Essentially, she wants a president who has lived to see the darker, ignored sides of this country, more than the suits and ties and smiles our politicians put on in the big lights.

Considering if this quote is a true reflection of what we as the people who popularized it want, Winfrey and Johnson are exemplary of who we want to represent us, right?

They were hurt and marginalized before they ever became Hollywood’s top A listers. We would be lucky to have someone as eloquent and kind as Winfrey who has survived abuse like so many women of this country have. We would be lucky to have someone who knows what mental illness and poverty feel like from first-hand experience like Dwayne Johnson.
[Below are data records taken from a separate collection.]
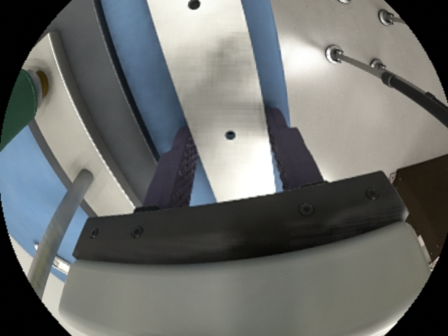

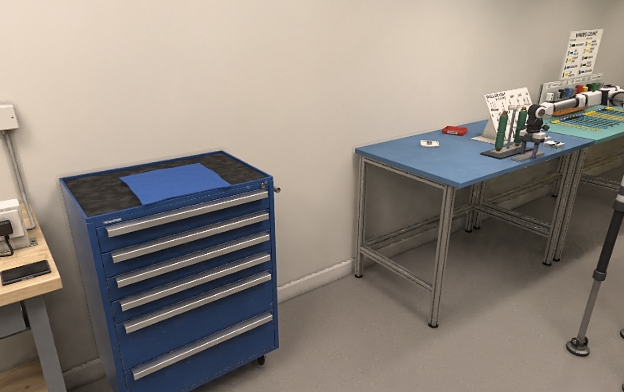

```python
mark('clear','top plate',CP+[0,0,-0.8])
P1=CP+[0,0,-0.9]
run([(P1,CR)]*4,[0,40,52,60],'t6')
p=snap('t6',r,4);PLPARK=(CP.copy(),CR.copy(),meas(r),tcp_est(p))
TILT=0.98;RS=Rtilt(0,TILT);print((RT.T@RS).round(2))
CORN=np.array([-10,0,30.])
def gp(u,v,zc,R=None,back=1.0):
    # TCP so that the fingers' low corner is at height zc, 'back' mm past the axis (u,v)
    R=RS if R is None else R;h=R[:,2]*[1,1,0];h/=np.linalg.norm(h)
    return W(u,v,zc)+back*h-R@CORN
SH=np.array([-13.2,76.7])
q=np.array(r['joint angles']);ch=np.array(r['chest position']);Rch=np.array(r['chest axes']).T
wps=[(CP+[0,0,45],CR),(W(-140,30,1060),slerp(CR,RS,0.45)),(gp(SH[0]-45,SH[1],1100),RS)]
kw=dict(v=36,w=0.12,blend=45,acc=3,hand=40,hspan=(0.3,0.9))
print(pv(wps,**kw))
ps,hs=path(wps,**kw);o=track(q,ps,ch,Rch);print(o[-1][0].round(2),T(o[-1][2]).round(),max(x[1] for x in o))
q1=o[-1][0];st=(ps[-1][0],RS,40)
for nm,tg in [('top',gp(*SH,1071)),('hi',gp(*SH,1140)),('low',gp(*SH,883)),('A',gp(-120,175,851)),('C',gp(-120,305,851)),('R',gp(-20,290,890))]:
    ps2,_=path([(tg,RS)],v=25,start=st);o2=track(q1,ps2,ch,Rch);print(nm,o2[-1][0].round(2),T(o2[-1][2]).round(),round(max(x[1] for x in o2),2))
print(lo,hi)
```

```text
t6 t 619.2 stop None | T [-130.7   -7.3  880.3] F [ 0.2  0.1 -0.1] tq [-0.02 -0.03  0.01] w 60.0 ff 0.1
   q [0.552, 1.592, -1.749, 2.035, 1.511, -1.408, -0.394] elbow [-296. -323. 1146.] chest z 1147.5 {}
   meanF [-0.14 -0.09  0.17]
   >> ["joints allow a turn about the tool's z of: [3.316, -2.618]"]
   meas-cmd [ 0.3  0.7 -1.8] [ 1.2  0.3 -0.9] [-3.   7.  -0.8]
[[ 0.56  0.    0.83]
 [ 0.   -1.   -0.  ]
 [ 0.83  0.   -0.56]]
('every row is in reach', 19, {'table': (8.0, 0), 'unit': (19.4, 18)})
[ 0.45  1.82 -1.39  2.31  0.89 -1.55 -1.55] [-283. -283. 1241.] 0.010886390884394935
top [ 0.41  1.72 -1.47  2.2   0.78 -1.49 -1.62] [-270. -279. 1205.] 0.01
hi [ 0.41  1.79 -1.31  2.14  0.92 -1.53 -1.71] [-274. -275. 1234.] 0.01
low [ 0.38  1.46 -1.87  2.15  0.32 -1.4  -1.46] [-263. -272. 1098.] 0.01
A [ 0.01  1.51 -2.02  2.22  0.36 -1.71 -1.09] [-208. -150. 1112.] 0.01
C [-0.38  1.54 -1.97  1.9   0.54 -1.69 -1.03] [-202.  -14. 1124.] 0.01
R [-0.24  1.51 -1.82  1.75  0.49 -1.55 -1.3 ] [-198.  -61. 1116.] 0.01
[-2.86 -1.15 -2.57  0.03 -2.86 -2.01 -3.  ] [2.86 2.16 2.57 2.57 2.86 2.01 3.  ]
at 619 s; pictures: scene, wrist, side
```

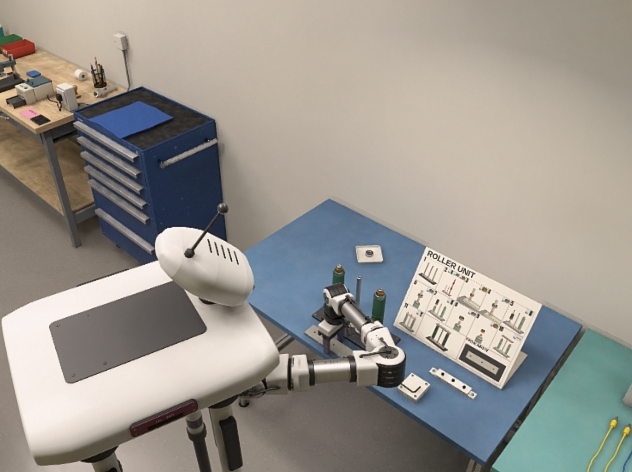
But does that mean there are no politicians who are gay? Are there no politicians who battle mental health issues, or have slept in a car or lived paycheck to paycheck?

Answer: there are. We just have to elect them.

This year, New Jersey saw Ravi Bhalla become one of the first Sikh mayors of a U.S. city despite many calling him a terrorist up until the day he took oath. Virginia booted out their governor, Bob Marshall, who co-sponsored the discriminatory bathroom bill in favor of Danica Roem, the country’s first openly transgender lawmaker.

And, of course, Barrack Obama, our first black president, who never hesitated to praise his single mother and to speak with gratitude about his humble background, who has also been name called the “founder of ISIS.”

These groundbreaking politicians are proof that the identity of a real person and a politician are not exclusive; they can, and often do, co-exist. Politicians who know the problems of our society firsthand do exist; we just have to support them.

Ultimately, to condemn the tag of politician is to condemn the job experience which we should require of the commander-in-chief. Having political experience should not be made out as a disadvantage, lest we allow our presidential race to become a popularity contest.

I want a dyke for president but a dyke with political experience.